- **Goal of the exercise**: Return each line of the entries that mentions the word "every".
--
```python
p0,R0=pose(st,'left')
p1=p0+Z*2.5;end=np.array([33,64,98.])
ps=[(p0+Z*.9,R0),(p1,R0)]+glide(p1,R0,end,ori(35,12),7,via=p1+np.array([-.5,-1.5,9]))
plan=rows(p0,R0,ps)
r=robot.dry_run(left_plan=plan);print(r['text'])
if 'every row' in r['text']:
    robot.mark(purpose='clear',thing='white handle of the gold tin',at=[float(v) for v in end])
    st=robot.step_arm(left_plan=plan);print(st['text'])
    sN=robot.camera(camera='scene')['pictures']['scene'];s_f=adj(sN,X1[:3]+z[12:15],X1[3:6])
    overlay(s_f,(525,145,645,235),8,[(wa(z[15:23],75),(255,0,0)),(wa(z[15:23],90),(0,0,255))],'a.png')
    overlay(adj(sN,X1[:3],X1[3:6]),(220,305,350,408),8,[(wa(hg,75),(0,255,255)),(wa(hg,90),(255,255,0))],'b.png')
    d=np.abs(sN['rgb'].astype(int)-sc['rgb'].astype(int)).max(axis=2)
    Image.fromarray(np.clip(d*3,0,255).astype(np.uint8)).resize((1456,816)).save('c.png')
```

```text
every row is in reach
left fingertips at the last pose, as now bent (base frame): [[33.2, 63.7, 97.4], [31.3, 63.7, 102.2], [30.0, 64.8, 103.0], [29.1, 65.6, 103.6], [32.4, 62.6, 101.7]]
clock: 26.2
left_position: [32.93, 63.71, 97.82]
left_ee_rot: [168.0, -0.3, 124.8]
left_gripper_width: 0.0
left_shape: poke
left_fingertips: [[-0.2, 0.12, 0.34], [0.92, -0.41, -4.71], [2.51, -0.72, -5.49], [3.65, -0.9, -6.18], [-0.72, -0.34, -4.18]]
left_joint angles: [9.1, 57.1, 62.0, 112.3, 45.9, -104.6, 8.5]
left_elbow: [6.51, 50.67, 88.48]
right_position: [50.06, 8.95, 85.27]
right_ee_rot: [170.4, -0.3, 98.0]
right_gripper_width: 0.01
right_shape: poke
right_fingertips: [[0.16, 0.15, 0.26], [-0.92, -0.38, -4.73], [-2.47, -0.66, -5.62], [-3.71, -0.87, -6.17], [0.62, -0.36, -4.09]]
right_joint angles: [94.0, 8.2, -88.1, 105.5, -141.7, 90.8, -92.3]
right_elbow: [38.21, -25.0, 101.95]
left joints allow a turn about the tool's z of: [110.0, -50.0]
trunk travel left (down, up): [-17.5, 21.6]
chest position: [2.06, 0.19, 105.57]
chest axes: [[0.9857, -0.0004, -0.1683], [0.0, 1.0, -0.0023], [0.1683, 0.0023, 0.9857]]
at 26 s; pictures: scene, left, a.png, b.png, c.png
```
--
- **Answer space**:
if 'every row' in r['text']:
every row is in reach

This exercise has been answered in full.